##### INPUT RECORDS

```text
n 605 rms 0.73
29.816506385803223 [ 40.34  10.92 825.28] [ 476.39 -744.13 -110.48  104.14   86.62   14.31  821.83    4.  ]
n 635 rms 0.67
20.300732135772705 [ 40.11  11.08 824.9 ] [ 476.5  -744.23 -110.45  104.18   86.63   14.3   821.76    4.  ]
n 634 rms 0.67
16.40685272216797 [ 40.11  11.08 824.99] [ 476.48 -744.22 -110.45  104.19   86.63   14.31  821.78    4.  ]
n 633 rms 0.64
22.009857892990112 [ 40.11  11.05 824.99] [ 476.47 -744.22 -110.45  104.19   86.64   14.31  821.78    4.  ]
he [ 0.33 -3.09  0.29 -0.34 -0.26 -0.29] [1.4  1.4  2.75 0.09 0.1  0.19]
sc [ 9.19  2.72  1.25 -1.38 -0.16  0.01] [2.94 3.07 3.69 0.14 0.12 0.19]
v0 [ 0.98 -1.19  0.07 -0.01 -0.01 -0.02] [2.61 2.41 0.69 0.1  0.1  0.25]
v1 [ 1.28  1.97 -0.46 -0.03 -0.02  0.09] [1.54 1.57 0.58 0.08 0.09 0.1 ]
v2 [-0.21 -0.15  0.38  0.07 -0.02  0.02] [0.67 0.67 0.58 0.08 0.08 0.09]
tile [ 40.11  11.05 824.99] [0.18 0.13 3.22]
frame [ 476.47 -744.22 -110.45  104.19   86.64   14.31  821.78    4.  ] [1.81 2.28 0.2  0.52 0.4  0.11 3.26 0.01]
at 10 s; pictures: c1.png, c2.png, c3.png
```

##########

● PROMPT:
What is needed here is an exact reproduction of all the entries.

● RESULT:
```text
n 605 rms 0.73
29.816506385803223 [ 40.34  10.92 825.28] [ 476.39 -744.13 -110.48  104.14   86.62   14.31  821.83    4.  ]
n 635 rms 0.67
20.300732135772705 [ 40.11  11.08 824.9 ] [ 476.5  -744.23 -110.45  104.18   86.63   14.3   821.76    4.  ]
n 634 rms 0.67
16.40685272216797 [ 40.11  11.08 824.99] [ 476.48 -744.22 -110.45  104.19   86.63   14.31  821.78    4.  ]
n 633 rms 0.64
22.009857892990112 [ 40.11  11.05 824.99] [ 476.47 -744.22 -110.45  104.19   86.64   14.31  821.78    4.  ]
he [ 0.33 -3.09  0.29 -0.34 -0.26 -0.29] [1.4  1.4  2.75 0.09 0.1  0.19]
sc [ 9.19  2.72  1.25 -1.38 -0.16  0.01] [2.94 3.07 3.69 0.14 0.12 0.19]
v0 [ 0.98 -1.19  0.07 -0.01 -0.01 -0.02] [2.61 2.41 0.69 0.1  0.1  0.25]
v1 [ 1.28  1.97 -0.46 -0.03 -0.02  0.09] [1.54 1.57 0.58 0.08 0.09 0.1 ]
v2 [-0.21 -0.15  0.38  0.07 -0.02  0.02] [0.67 0.67 0.58 0.08 0.08 0.09]
tile [ 40.11  11.05 824.99] [0.18 0.13 3.22]
frame [ 476.47 -744.22 -110.45  104.19   86.64   14.31  821.78    4.  ] [1.81 2.28 0.2  0.52 0.4  0.11 3.26 0.01]
at 10 s; pictures: c1.png, c2.png, c3.png
```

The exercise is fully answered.